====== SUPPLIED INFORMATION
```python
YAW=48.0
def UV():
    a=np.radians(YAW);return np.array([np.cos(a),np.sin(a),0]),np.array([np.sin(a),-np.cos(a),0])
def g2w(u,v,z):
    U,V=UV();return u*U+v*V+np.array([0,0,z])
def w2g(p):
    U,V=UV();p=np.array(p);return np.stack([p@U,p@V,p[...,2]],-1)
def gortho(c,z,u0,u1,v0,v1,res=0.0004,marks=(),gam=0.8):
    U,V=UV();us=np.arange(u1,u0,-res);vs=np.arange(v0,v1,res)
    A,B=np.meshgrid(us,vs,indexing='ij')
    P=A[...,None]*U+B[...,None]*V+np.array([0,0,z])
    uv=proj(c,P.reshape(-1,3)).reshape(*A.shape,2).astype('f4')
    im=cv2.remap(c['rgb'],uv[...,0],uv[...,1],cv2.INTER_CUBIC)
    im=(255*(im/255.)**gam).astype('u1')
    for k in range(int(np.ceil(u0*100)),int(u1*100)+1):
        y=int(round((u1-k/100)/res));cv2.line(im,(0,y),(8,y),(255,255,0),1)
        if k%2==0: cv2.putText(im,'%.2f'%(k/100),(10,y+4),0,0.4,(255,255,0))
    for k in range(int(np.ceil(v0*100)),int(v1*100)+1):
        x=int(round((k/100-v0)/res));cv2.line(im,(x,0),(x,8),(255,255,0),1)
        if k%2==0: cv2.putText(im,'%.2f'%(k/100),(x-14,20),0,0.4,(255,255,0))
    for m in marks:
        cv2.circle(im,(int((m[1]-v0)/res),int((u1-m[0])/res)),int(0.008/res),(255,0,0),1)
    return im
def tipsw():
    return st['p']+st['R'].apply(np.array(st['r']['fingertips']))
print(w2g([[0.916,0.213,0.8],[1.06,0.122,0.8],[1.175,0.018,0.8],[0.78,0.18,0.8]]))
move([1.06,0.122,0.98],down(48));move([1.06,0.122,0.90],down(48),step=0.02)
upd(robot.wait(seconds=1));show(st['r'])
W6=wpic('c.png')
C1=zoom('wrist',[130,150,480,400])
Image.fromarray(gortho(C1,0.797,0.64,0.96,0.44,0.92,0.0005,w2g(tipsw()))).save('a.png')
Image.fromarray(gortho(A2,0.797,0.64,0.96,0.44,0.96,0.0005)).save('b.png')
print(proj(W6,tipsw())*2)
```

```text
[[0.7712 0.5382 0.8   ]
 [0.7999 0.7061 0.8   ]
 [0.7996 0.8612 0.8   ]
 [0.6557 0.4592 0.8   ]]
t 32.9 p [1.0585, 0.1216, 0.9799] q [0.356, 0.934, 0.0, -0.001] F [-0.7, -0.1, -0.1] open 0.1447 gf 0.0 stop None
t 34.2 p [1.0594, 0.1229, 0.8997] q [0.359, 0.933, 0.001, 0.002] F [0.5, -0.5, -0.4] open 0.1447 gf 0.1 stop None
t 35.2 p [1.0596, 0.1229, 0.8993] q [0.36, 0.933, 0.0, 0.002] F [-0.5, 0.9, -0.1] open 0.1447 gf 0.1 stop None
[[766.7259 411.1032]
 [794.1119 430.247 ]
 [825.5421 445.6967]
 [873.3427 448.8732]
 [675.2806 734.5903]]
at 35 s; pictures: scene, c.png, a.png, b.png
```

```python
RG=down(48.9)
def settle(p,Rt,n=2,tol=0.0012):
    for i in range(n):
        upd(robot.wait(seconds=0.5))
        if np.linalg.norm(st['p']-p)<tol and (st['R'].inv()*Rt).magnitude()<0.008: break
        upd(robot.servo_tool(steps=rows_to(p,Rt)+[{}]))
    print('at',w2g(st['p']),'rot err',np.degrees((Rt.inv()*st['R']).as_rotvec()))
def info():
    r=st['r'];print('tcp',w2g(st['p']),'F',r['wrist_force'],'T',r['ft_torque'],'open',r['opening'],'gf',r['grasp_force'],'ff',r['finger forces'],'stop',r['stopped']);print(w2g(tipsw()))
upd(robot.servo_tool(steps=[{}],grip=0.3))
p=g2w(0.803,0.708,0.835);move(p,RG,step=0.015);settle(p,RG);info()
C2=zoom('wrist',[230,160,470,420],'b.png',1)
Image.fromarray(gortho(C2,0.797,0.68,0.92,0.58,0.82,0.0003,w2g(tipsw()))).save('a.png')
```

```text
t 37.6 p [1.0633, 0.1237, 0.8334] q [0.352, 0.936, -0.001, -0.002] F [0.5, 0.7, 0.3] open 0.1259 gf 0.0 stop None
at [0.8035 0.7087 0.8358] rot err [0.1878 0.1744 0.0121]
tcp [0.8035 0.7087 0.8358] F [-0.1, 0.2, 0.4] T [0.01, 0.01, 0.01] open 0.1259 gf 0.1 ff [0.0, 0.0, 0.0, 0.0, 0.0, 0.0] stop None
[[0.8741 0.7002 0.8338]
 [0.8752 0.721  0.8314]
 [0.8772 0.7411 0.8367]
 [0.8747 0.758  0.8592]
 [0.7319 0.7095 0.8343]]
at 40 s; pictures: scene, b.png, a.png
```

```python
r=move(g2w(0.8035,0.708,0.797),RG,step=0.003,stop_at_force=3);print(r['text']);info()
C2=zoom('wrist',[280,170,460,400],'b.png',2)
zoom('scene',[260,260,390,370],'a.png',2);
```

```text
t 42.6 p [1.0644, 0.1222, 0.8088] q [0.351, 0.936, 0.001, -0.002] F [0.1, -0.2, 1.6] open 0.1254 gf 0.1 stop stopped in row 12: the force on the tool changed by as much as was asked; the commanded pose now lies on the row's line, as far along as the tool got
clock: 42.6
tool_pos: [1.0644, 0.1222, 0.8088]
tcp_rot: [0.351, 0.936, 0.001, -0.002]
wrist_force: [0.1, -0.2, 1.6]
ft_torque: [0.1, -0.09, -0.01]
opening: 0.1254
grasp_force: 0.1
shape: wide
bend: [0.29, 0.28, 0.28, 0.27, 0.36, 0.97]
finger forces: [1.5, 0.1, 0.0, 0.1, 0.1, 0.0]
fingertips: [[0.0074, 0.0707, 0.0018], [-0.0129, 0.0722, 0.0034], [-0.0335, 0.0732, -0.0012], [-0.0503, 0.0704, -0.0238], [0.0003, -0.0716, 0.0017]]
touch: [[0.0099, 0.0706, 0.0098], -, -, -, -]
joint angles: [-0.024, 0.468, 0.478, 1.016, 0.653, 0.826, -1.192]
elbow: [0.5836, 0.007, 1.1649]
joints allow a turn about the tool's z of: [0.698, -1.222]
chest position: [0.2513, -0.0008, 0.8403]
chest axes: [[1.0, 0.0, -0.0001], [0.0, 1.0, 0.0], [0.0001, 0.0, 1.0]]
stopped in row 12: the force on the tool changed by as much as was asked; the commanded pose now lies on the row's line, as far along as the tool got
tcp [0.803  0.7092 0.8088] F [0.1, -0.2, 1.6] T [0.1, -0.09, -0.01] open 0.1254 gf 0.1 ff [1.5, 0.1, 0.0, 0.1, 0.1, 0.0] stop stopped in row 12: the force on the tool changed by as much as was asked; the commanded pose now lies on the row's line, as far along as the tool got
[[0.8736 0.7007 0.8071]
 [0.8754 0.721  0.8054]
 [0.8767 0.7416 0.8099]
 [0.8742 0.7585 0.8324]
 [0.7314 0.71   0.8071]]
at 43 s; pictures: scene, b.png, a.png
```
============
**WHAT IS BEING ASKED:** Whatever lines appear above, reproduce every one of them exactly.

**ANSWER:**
```python
YAW=48.0
def UV():
    a=np.radians(YAW);return np.array([np.cos(a),np.sin(a),0]),np.array([np.sin(a),-np.cos(a),0])
def g2w(u,v,z):
    U,V=UV();return u*U+v*V+np.array([0,0,z])
def w2g(p):
    U,V=UV();p=np.array(p);return np.stack([p@U,p@V,p[...,2]],-1)
def gortho(c,z,u0,u1,v0,v1,res=0.0004,marks=(),gam=0.8):
    U,V=UV();us=np.arange(u1,u0,-res);vs=np.arange(v0,v1,res)
    A,B=np.meshgrid(us,vs,indexing='ij')
    P=A[...,None]*U+B[...,None]*V+np.array([0,0,z])
    uv=proj(c,P.reshape(-1,3)).reshape(*A.shape,2).astype('f4')
    im=cv2.remap(c['rgb'],uv[...,0],uv[...,1],cv2.INTER_CUBIC)
    im=(255*(im/255.)**gam).astype('u1')
    for k in range(int(np.ceil(u0*100)),int(u1*100)+1):
        y=int(round((u1-k/100)/res));cv2.line(im,(0,y),(8,y),(255,255,0),1)
        if k%2==0: cv2.putText(im,'%.2f'%(k/100),(10,y+4),0,0.4,(255,255,0))
    for k in range(int(np.ceil(v0*100)),int(v1*100)+1):
        x=int(round((k/100-v0)/res));cv2.line(im,(x,0),(x,8),(255,255,0),1)
        if k%2==0: cv2.putText(im,'%.2f'%(k/100),(x-14,20),0,0.4,(255,255,0))
    for m in marks:
        cv2.circle(im,(int((m[1]-v0)/res),int((u1-m[0])/res)),int(0.008/res),(255,0,0),1)
    return im
def tipsw():
    return st['p']+st['R'].apply(np.array(st['r']['fingertips']))
print(w2g([[0.916,0.213,0.8],[1.06,0.122,0.8],[1.175,0.018,0.8],[0.78,0.18,0.8]]))
move([1.06,0.122,0.98],down(48));move([1.06,0.122,0.90],down(48),step=0.02)
upd(robot.wait(seconds=1));show(st['r'])
W6=wpic('c.png')
C1=zoom('wrist',[130,150,480,400])
Image.fromarray(gortho(C1,0.797,0.64,0.96,0.44,0.92,0.0005,w2g(tipsw()))).save('a.png')
Image.fromarray(gortho(A2,0.797,0.64,0.96,0.44,0.96,0.0005)).save('b.png')
print(proj(W6,tipsw())*2)
```

```text
[[0.7712 0.5382 0.8   ]
 [0.7999 0.7061 0.8   ]
 [0.7996 0.8612 0.8   ]
 [0.6557 0.4592 0.8   ]]
t 32.9 p [1.0585, 0.1216, 0.9799] q [0.356, 0.934, 0.0, -0.001] F [-0.7, -0.1, -0.1] open 0.1447 gf 0.0 stop None
t 34.2 p [1.0594, 0.1229, 0.8997] q [0.359, 0.933, 0.001, 0.002] F [0.5, -0.5, -0.4] open 0.1447 gf 0.1 stop None
t 35.2 p [1.0596, 0.1229, 0.8993] q [0.36, 0.933, 0.0, 0.002] F [-0.5, 0.9, -0.1] open 0.1447 gf 0.1 stop None
[[766.7259 411.1032]
 [794.1119 430.247 ]
 [825.5421 445.6967]
 [873.3427 448.8732]
 [675.2806 734.5903]]
at 35 s; pictures: scene, c.png, a.png, b.png
```

```python
RG=down(48.9)
def settle(p,Rt,n=2,tol=0.0012):
    for i in range(n):
        upd(robot.wait(seconds=0.5))
        if np.linalg.norm(st['p']-p)<tol and (st['R'].inv()*Rt).magnitude()<0.008: break
        upd(robot.servo_tool(steps=rows_to(p,Rt)+[{}]))
    print('at',w2g(st['p']),'rot err',np.degrees((Rt.inv()*st['R']).as_rotvec()))
def info():
    r=st['r'];print('tcp',w2g(st['p']),'F',r['wrist_force'],'T',r['ft_torque'],'open',r['opening'],'gf',r['grasp_force'],'ff',r['finger forces'],'stop',r['stopped']);print(w2g(tipsw()))
upd(robot.servo_tool(steps=[{}],grip=0.3))
p=g2w(0.803,0.708,0.835);move(p,RG,step=0.015);settle(p,RG);info()
C2=zoom('wrist',[230,160,470,420],'b.png',1)
Image.fromarray(gortho(C2,0.797,0.68,0.92,0.58,0.82,0.0003,w2g(tipsw()))).save('a.png')
```

```text
t 37.6 p [1.0633, 0.1237, 0.8334] q [0.352, 0.936, -0.001, -0.002] F [0.5, 0.7, 0.3] open 0.1259 gf 0.0 stop None
at [0.8035 0.7087 0.8358] rot err [0.1878 0.1744 0.0121]
tcp [0.8035 0.7087 0.8358] F [-0.1, 0.2, 0.4] T [0.01, 0.01, 0.01] open 0.1259 gf 0.1 ff [0.0, 0.0, 0.0, 0.0, 0.0, 0.0] stop None
[[0.8741 0.7002 0.8338]
 [0.8752 0.721  0.8314]
 [0.8772 0.7411 0.8367]
 [0.8747 0.758  0.8592]
 [0.7319 0.7095 0.8343]]
at 40 s; pictures: scene, b.png, a.png
```

```python
r=move(g2w(0.8035,0.708,0.797),RG,step=0.003,stop_at_force=3);print(r['text']);info()
C2=zoom('wrist',[280,170,460,400],'b.png',2)
zoom('scene',[260,260,390,370],'a.png',2);
```

```text
t 42.6 p [1.0644, 0.1222, 0.8088] q [0.351, 0.936, 0.001, -0.002] F [0.1, -0.2, 1.6] open 0.1254 gf 0.1 stop stopped in row 12: the force on the tool changed by as much as was asked; the commanded pose now lies on the row's line, as far along as the tool got
clock: 42.6
tool_pos: [1.0644, 0.1222, 0.8088]
tcp_rot: [0.351, 0.936, 0.001, -0.002]
wrist_force: [0.1, -0.2, 1.6]
ft_torque: [0.1, -0.09, -0.01]
opening: 0.1254
grasp_force: 0.1
shape: wide
bend: [0.29, 0.28, 0.28, 0.27, 0.36, 0.97]
finger forces: [1.5, 0.1, 0.0, 0.1, 0.1, 0.0]
fingertips: [[0.0074, 0.0707, 0.0018], [-0.0129, 0.0722, 0.0034], [-0.0335, 0.0732, -0.0012], [-0.0503, 0.0704, -0.0238], [0.0003, -0.0716, 0.0017]]
touch: [[0.0099, 0.0706, 0.0098], -, -, -, -]
joint angles: [-0.024, 0.468, 0.478, 1.016, 0.653, 0.826, -1.192]
elbow: [0.5836, 0.007, 1.1649]
joints allow a turn about the tool's z of: [0.698, -1.222]
chest position: [0.2513, -0.0008, 0.8403]
chest axes: [[1.0, 0.0, -0.0001], [0.0, 1.0, 0.0], [0.0001, 0.0, 1.0]]
stopped in row 12: the force on the tool changed by as much as was asked; the commanded pose now lies on the row's line, as far along as the tool got
tcp [0.803  0.7092 0.8088] F [0.1, -0.2, 1.6] T [0.1, -0.09, -0.01] open 0.1254 gf 0.1 ff [1.5, 0.1, 0.0, 0.1, 0.1, 0.0] stop stopped in row 12: the force on the tool changed by as much as was asked; the commanded pose now lies on the row's line, as far along as the tool got
[[0.8736 0.7007 0.8071]
 [0.8754 0.721  0.8054]
 [0.8767 0.7416 0.8099]
 [0.8742 0.7585 0.8324]
 [0.7314 0.71   0.8071]]
at 43 s; pictures: scene, b.png, a.png
```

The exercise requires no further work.